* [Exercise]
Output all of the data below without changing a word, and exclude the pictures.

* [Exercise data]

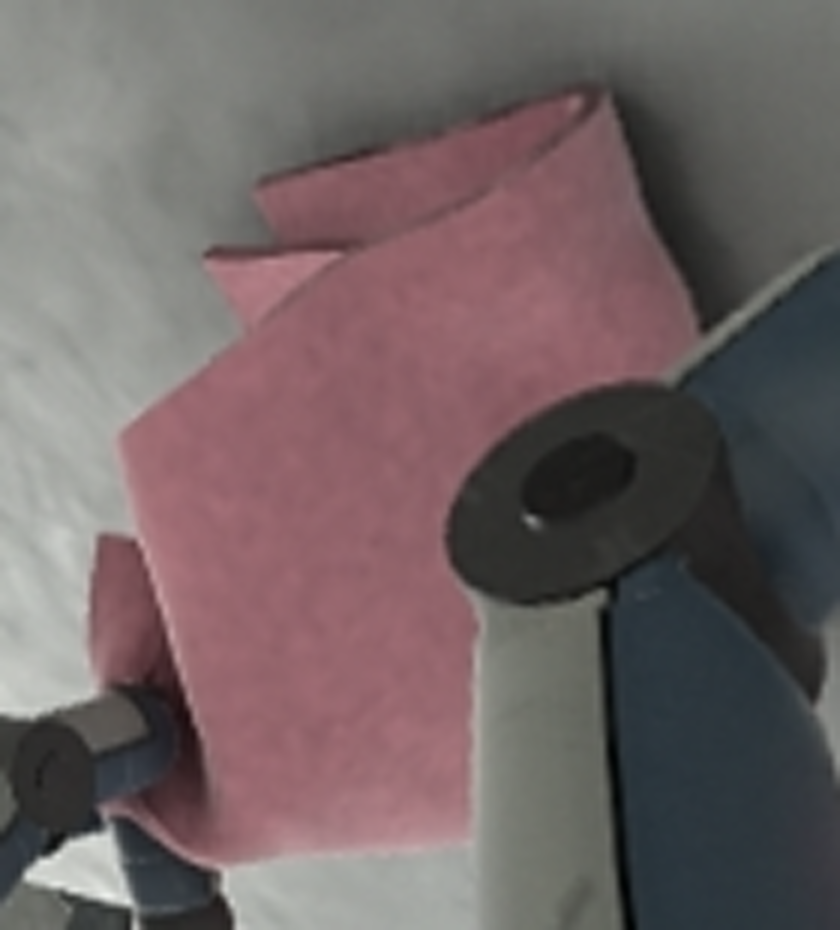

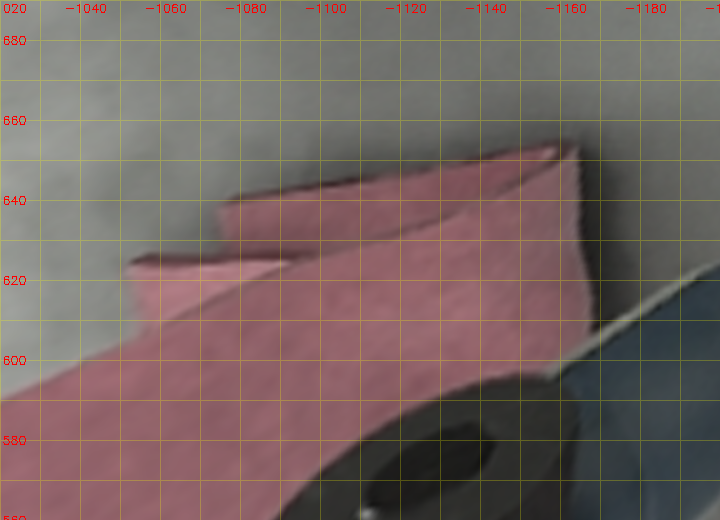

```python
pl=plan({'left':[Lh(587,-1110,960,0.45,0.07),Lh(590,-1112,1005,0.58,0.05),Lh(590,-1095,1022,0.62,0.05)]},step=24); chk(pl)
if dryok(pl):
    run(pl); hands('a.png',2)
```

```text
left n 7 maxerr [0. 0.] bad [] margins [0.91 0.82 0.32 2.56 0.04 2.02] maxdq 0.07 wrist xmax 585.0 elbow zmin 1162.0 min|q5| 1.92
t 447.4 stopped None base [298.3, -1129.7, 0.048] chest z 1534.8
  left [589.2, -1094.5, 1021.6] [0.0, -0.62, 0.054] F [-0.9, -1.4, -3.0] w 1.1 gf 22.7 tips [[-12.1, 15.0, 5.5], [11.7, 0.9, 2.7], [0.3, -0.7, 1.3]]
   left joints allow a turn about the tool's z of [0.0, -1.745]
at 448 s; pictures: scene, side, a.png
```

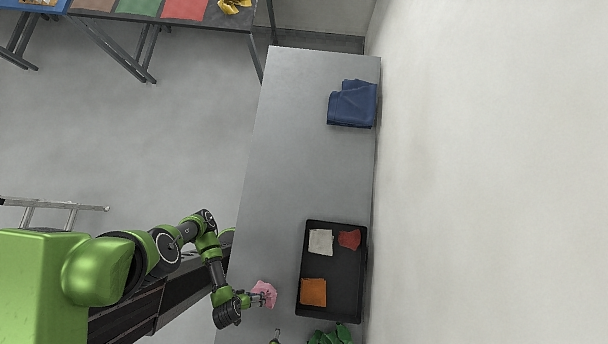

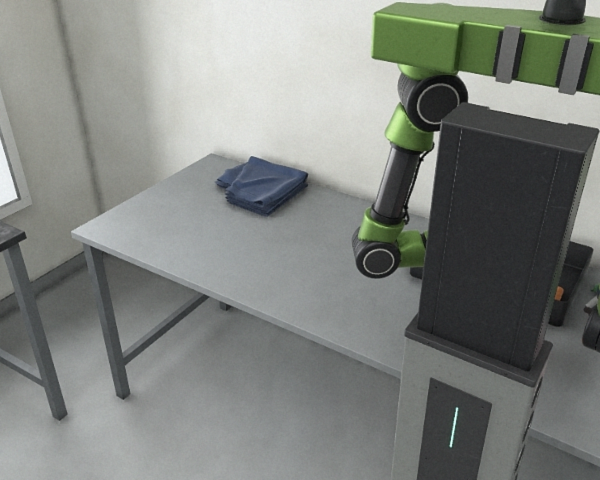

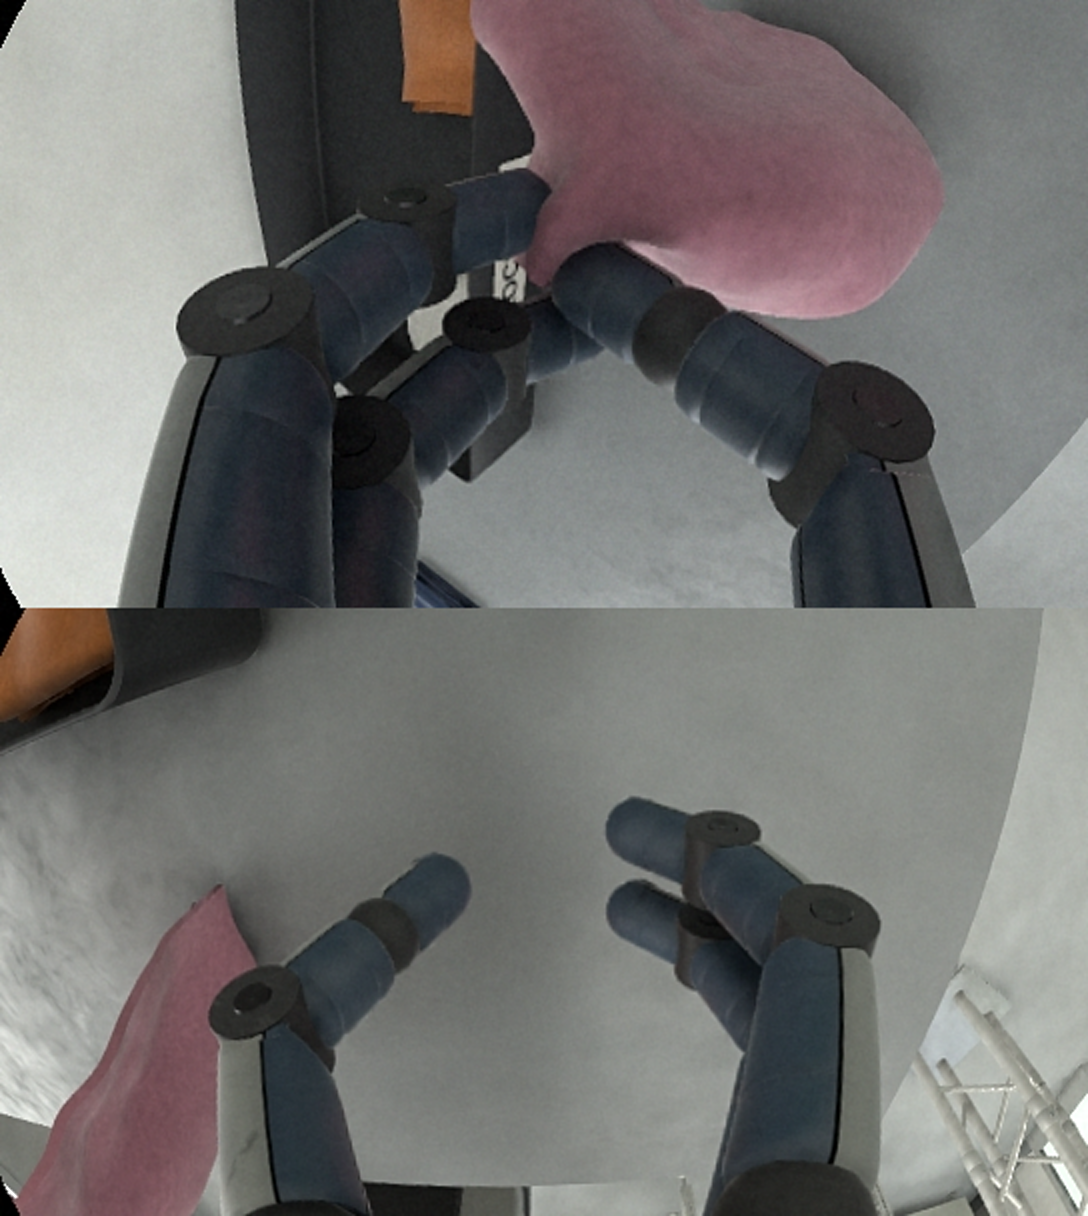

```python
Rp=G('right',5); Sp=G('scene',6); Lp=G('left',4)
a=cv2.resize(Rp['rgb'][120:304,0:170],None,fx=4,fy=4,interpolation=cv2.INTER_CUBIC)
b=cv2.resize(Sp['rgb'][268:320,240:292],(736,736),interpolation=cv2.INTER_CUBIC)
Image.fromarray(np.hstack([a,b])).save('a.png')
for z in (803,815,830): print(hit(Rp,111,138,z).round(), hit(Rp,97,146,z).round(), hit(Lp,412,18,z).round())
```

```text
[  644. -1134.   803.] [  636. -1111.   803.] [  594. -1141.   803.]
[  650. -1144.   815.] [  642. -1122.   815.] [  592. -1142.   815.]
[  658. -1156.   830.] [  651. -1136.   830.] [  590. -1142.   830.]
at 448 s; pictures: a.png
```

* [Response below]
```python
pl=plan({'left':[Lh(587,-1110,960,0.45,0.07),Lh(590,-1112,1005,0.58,0.05),Lh(590,-1095,1022,0.62,0.05)]},step=24); chk(pl)
if dryok(pl):
    run(pl); hands('a.png',2)
```

```text
left n 7 maxerr [0. 0.] bad [] margins [0.91 0.82 0.32 2.56 0.04 2.02] maxdq 0.07 wrist xmax 585.0 elbow zmin 1162.0 min|q5| 1.92
t 447.4 stopped None base [298.3, -1129.7, 0.048] chest z 1534.8
  left [589.2, -1094.5, 1021.6] [0.0, -0.62, 0.054] F [-0.9, -1.4, -3.0] w 1.1 gf 22.7 tips [[-12.1, 15.0, 5.5], [11.7, 0.9, 2.7], [0.3, -0.7, 1.3]]
   left joints allow a turn about the tool's z of [0.0, -1.745]
at 448 s; pictures: scene, side, a.png
```




```python
Rp=G('right',5); Sp=G('scene',6); Lp=G('left',4)
a=cv2.resize(Rp['rgb'][120:304,0:170],None,fx=4,fy=4,interpolation=cv2.INTER_CUBIC)
b=cv2.resize(Sp['rgb'][268:320,240:292],(736,736),interpolation=cv2.INTER_CUBIC)
Image.fromarray(np.hstack([a,b])).save('a.png')
for z in (803,815,830): print(hit(Rp,111,138,z).round(), hit(Rp,97,146,z).round(), hit(Lp,412,18,z).round())
```

```text
[  644. -1134.   803.] [  636. -1111.   803.] [  594. -1141.   803.]
[  650. -1144.   815.] [  642. -1122.   815.] [  592. -1142.   815.]
[  658. -1156.   830.] [  651. -1136.   830.] [  590. -1142.   830.]
at 448 s; pictures: a.png
```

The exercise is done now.